Карета давно уж за ним уехала; все огни в доме были потушены за исключением кенкета, тускло догоравшего в прихожей, где в ожидании барина дремали на конике камердинер с дежурным мальчиком.
XI
Иван Васильевич не любил, чтобы жена дожидалась его, когда он ездил по делам или в гости, а потому Софья Федоровна с десяти часов улеглась на свою широкую кровать из красного дерева, под зеленым штофным пологом, но заснуть не могла и, перебирая в уме виденное и слышанное в этот достопамятный день, от волнения впала в лихорадочное состояние.
Да и было от чего волноваться. Тотчас после обедни стали наезжать гости. И у всех одно только было на языке — завязавшийся роман между ее племянницей Клавдией Курлятьевой и графом Паланецким.
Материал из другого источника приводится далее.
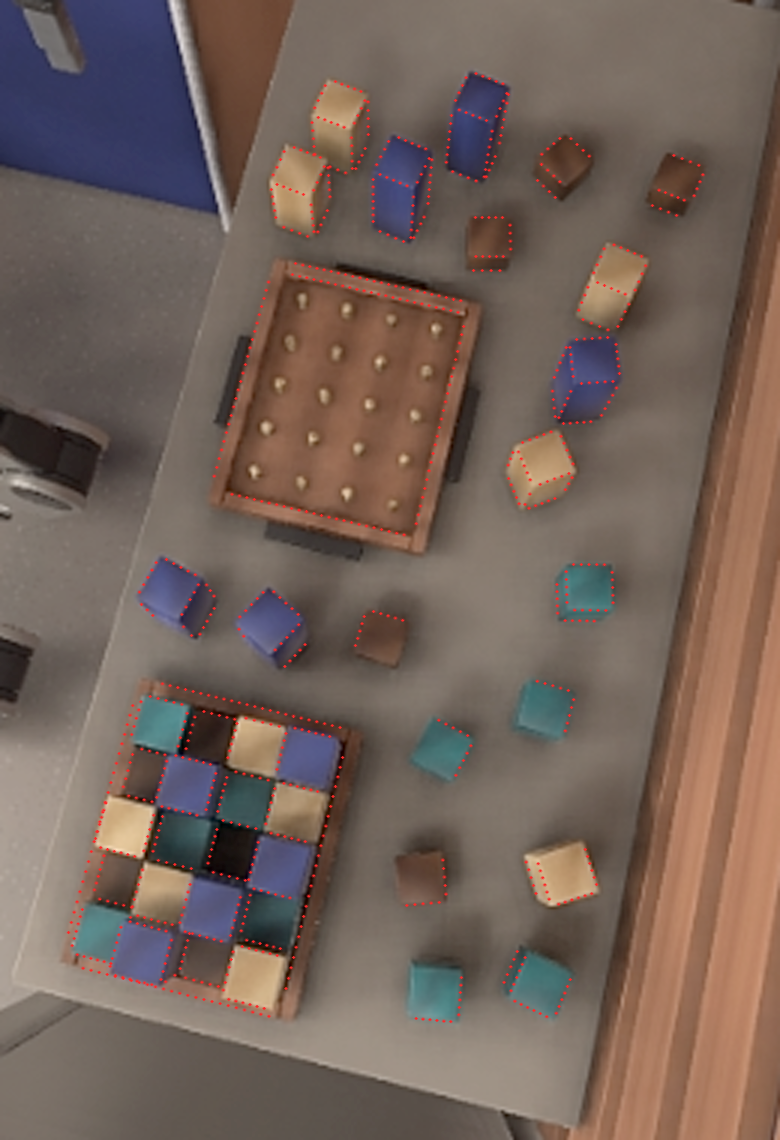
На том бале, где они в первый раз встретились, он, как сумасшедший, за нею бегал, всем про нее говорил, заверяя честным словом, что такой красавицы во всем свете не найти. Он танцевал с нею мазурку в первой паре. Можно себе представить, как взбесились прочие дамы! Девчонка в первый раз появляется в свет, и вдруг — ей такая атенция!
Граф, может быть, и не позволил бы себе действовать так опрометчиво и дерзко, если бы не нашел поддержки в придворном вельможе, присланном сюда из столицы с важными поручениями, в честь которого, собственно, бал и давался. Вельможа этот тоже держал себя в тот вечер странно; за ужином он пил с графом Паланецким за здоровье красавицы Клавдии Курлятьевой и за того счастливца, которому удастся похитить ее из среды, где она сверкает, как драгоценный перл в навозе.
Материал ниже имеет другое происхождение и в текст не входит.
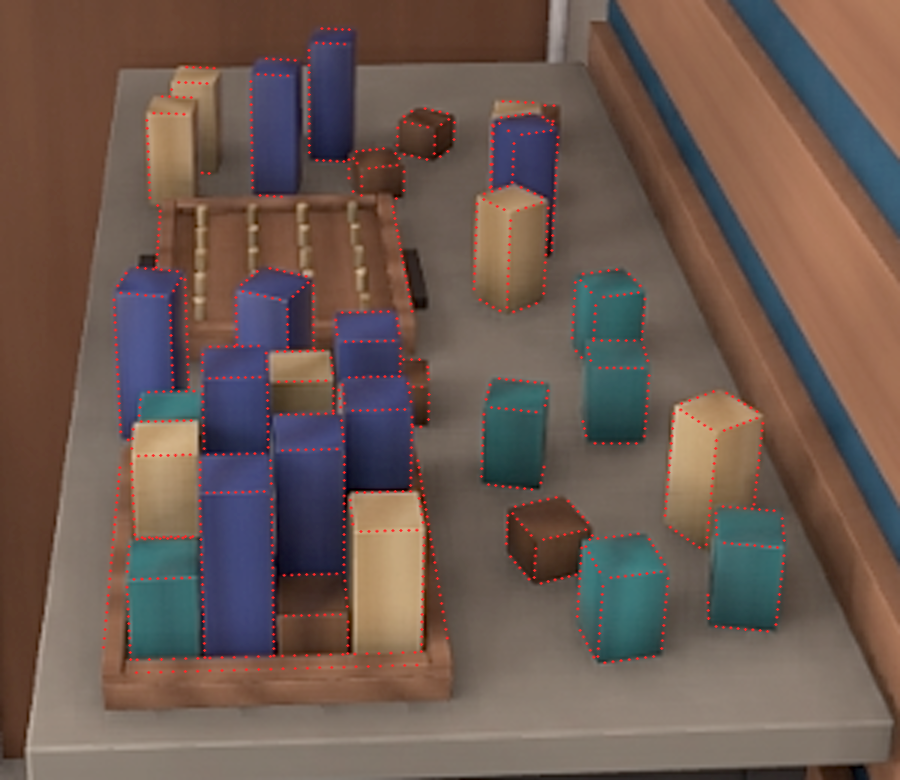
Может быть, это последнее слово и не было произнесено, но тем не менее смысл речей вельможи был так оскорбителен для дам, к которым он относился, что невозможно было не впасть в обиду.
Случилось это около двух недель тому назад. Вельможа давно успел уехать, и впечатление дерзости, сделанной им городским дамам, поизгладилось, но не настолько, чтобы можно было относиться с доброжелательством к виновнице этого события, тем более что к обиде примешивалась зависть. Граф не охладевал к предмету своей страсти и, вопреки всеобщим ожиданиям, выказывал серьезные намерения на счет этой ничтожной девчонки. Графиней, чего доброго, сделается!
— Поляк он завзятый и на царскую службу поступить ни за что не желает, как ни просят, — объявила одна из посетительниц Софьи Федоровны.
— Как же он на русской девушке женится, когда он поляк и католик? — спросила Софья Федоровна.
— Ах, милая, это другое дело! Тут уж страсть заговорила, он без ума в нее влюблен.
— Он уж четыре раза у них был, — заявила другая.
— Нет, нет, я точно знаю, что пять, — подхватила третья.
— А я вам говорю, что он каждый день у них бывает, а вчера и сегодня я собственными глазами видела его карету у их подъезда, — объявила четвертая дама. — Да неужто ж он вам визита еще не сделал? — прибавила она с изумлением.
— Он непременно вам сделает визит, непременно, — подтвердили в один голос остальные.
Софья Федоровна возразила на это, что ей безразлично, приедет ли к ним граф Паланецкий, который, что там про него ни говори, а смахивает на авантюриста…
— Ах, ma chère, что это вы! Он страшно богат, и Андрей Гаврилович знал его дядю в Варшаве. Какой же он авантюрист, помилуйте!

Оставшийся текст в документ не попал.